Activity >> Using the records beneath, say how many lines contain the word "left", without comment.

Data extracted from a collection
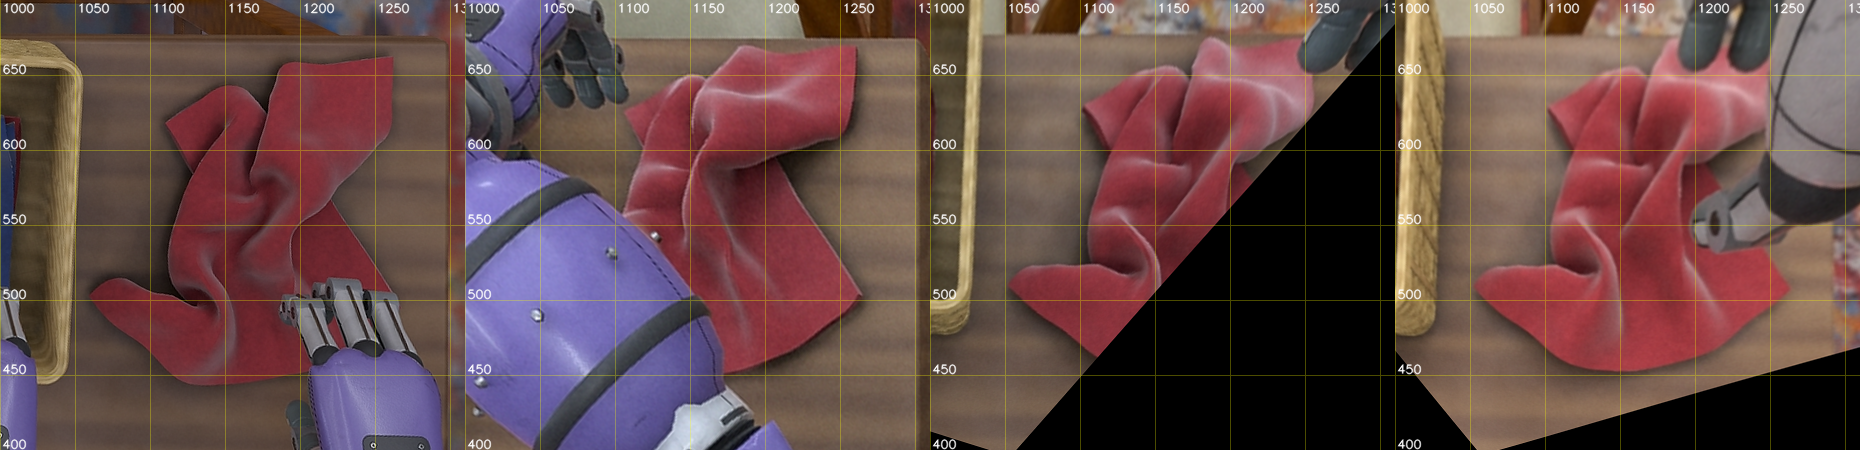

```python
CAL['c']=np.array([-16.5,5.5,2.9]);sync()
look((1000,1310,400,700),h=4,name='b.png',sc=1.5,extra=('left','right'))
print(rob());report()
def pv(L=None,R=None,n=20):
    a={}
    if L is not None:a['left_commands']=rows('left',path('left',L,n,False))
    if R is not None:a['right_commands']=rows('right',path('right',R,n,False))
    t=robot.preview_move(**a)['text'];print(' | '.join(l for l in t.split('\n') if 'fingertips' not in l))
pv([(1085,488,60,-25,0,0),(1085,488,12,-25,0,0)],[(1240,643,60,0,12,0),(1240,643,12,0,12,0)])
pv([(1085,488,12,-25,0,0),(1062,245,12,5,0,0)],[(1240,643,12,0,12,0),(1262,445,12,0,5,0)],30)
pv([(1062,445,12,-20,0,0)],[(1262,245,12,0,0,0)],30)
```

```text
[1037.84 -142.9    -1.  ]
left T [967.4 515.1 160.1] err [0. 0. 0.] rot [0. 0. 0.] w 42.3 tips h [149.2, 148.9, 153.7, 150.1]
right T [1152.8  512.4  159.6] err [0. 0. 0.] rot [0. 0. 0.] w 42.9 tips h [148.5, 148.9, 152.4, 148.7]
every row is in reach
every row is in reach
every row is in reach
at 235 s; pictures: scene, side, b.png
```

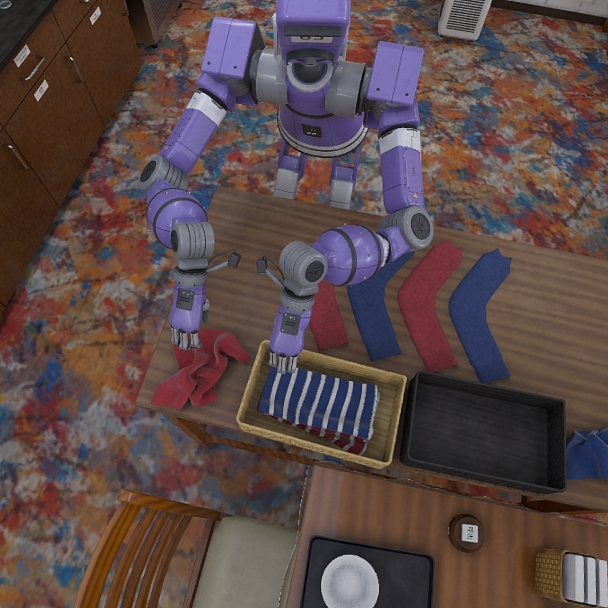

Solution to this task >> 3